In unserer Zeit ist das Verständnis von Gesundheit, Krankheit und Heilung ein ganz anderes. Und es gibt viele unterschiedliche und auch widerstreitende Aspekte und Perspektiven. Die nach ihrem Studium erblindete Theologin und Autorin Susanne Krahe hinterfragt die „Heile-Welt-Phantasien“ in biblischen Heilungsgeschichten kritisch. Sie schreibt fiktive Fortsetzungen dazu, zum Beispiel so: „Solange der Mann jung und gelähmt gewesen war, hatte er Freunde und Nachbarn gehabt, lauter Leute, die seine unbeweglichen Knochen durch die Gegend schleppten. Helfen wollten sie. Ihm Gutes erweisen … Aber als ihr Freund dann … seine Bahre unter den nicht mehr gelähmten Arm klemmte und vor aller Augen hinausging, mischte sich Misstrauen unter ihr Staunen. Wie konnte das sein? … Zum Misstrauen gesellte sich bald Missgunst … Seit der Gelähmte ein stinknormaler Mann war … sprach er nur noch von Ex-Freunden… Berühmt wurden nur die Erfolgsgeschichten. Berühmt wurden nur die wunderbaren Augenblicke, aber nicht die endlose Lebenszeit, die nach dem Wunder zu bestehen war.“
Die Autorin Susanne Krahe bietet einen Perspektivwechsel an, mit dem sie die Erfahrungen heute lebender Menschen mit Behinderung und ihrer Familien einbeziehen möchte. Sie überlegt, ob Heilwerden auch bedeuten könnte, dass das Nichtheile nicht mehr als Störfaktor betrachtet würde. In unserer Zeit eine Selbstverständlichkeit – oder?

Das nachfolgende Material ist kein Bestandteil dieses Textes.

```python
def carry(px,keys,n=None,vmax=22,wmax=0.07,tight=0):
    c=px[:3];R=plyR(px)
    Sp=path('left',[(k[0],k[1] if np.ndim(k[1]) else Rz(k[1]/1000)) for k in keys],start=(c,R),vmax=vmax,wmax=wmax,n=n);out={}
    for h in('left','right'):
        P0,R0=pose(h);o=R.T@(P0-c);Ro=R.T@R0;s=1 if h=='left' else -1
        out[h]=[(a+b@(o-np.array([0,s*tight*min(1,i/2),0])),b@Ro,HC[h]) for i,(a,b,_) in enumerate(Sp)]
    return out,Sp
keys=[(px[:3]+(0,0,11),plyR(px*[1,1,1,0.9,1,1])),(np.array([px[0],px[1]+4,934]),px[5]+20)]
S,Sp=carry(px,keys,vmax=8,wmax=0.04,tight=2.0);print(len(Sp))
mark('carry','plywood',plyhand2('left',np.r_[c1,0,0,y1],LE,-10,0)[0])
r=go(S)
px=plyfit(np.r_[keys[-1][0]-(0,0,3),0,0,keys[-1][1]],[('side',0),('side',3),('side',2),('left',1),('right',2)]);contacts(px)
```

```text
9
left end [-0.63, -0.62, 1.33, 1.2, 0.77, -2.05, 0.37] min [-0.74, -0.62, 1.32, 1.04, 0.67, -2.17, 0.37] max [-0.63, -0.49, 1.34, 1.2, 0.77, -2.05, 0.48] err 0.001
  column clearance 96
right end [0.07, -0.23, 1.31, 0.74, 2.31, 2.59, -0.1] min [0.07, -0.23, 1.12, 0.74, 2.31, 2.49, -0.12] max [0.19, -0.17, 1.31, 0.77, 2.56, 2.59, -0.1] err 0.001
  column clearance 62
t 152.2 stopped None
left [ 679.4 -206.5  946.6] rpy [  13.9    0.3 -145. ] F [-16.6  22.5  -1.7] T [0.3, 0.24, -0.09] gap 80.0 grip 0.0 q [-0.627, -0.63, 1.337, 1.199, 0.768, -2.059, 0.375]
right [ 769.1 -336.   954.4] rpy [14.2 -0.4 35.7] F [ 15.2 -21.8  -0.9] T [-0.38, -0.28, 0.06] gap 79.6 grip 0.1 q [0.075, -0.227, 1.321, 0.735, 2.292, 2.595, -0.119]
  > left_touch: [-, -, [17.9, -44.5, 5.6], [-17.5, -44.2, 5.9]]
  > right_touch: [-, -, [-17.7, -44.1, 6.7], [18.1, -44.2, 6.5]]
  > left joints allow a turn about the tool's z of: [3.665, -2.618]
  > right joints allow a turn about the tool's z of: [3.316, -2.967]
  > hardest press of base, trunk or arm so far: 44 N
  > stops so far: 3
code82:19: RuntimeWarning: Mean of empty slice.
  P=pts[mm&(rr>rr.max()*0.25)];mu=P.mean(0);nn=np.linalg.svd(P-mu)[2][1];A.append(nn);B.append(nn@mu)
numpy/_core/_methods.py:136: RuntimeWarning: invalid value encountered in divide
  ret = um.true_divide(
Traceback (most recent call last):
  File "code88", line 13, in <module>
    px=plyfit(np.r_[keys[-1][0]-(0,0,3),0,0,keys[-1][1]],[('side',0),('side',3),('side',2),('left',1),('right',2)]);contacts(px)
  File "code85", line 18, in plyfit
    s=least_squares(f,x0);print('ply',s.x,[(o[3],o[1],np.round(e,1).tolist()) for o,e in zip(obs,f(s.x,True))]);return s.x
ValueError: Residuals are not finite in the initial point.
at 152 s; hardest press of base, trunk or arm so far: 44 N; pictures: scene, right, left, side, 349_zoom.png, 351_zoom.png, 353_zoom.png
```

In Kirchengemeinden wird – wie überall in der Gesellschaft – nach Wegen gesucht, damit Angebote und Gemeindeleben möglichst barrierearm sind. Das meint nicht nur Gebäudezugänge und Treppen, sondern Mikrofonanlagen und Texte in leichter Sprache. Auch das kritische Hinterfragen von biblischen Texten und vertrauten Glaubensvorstellungen gehört dazu. Damit Glaube im Alltag aller hilfreich und heilsam erlebt werden kann.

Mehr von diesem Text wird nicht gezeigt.